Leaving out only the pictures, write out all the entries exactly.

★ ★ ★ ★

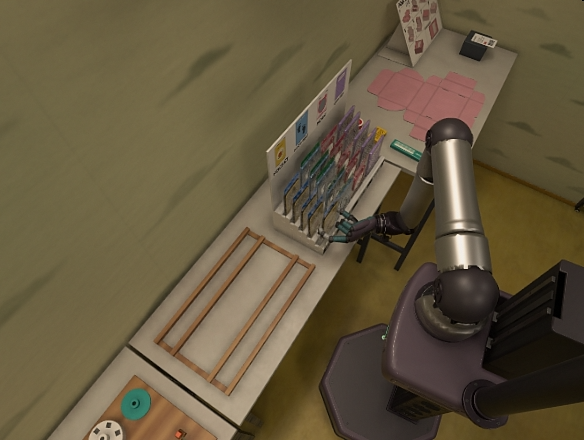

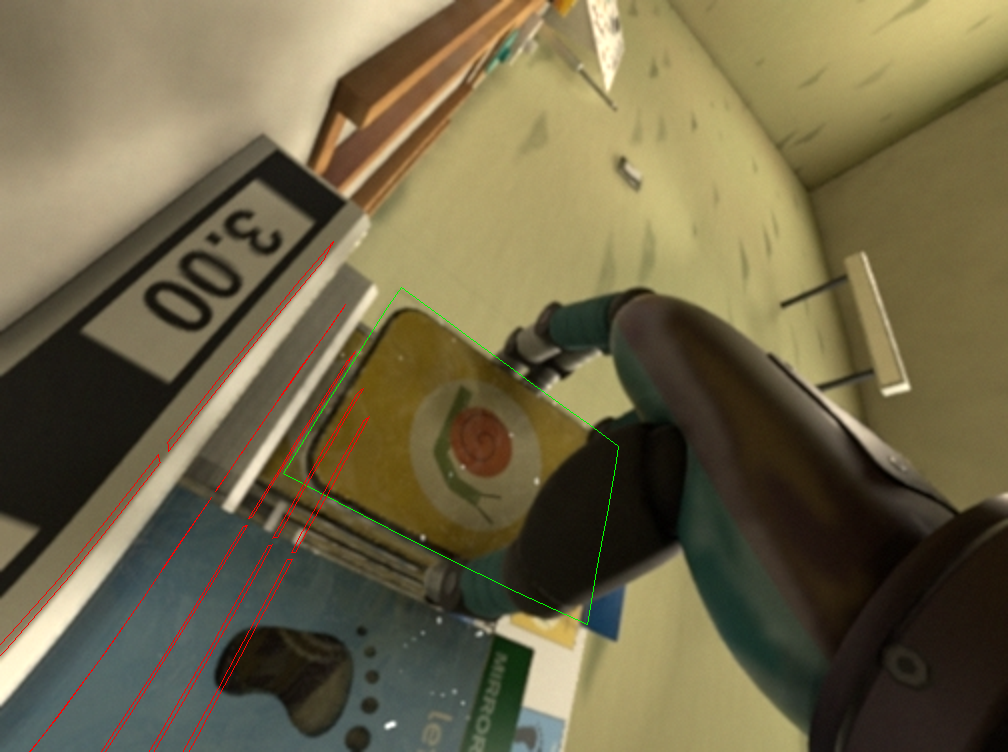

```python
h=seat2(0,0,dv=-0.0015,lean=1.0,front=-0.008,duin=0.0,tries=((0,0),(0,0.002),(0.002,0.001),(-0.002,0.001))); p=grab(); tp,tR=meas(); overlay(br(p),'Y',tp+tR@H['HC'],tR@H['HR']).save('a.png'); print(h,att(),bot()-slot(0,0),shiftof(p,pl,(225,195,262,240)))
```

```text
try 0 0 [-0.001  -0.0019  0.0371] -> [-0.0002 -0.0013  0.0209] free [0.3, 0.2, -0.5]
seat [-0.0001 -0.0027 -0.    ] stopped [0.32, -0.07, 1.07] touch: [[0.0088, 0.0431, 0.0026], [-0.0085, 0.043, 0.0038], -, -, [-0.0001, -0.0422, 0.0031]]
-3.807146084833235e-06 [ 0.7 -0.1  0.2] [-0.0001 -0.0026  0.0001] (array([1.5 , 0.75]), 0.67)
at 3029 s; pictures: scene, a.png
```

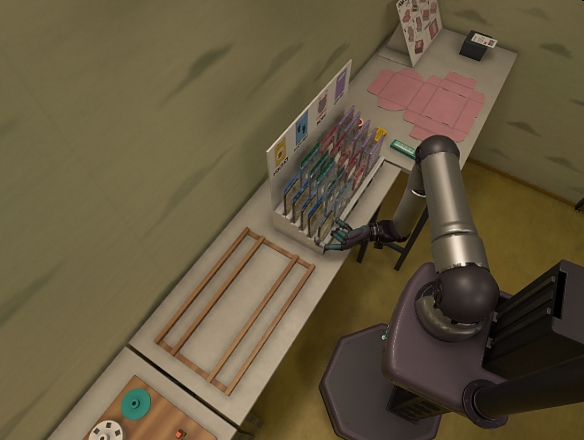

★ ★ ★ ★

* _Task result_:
```python
h=seat2(0,0,dv=-0.0015,lean=1.0,front=-0.008,duin=0.0,tries=((0,0),(0,0.002),(0.002,0.001),(-0.002,0.001))); p=grab(); tp,tR=meas(); overlay(br(p),'Y',tp+tR@H['HC'],tR@H['HR']).save('a.png'); print(h,att(),bot()-slot(0,0),shiftof(p,pl,(225,195,262,240)))
```

```text
try 0 0 [-0.001  -0.0019  0.0371] -> [-0.0002 -0.0013  0.0209] free [0.3, 0.2, -0.5]
seat [-0.0001 -0.0027 -0.    ] stopped [0.32, -0.07, 1.07] touch: [[0.0088, 0.0431, 0.0026], [-0.0085, 0.043, 0.0038], -, -, [-0.0001, -0.0422, 0.0031]]
-3.807146084833235e-06 [ 0.7 -0.1  0.2] [-0.0001 -0.0026  0.0001] (array([1.5 , 0.75]), 0.67)
at 3029 s; pictures: scene, a.png
```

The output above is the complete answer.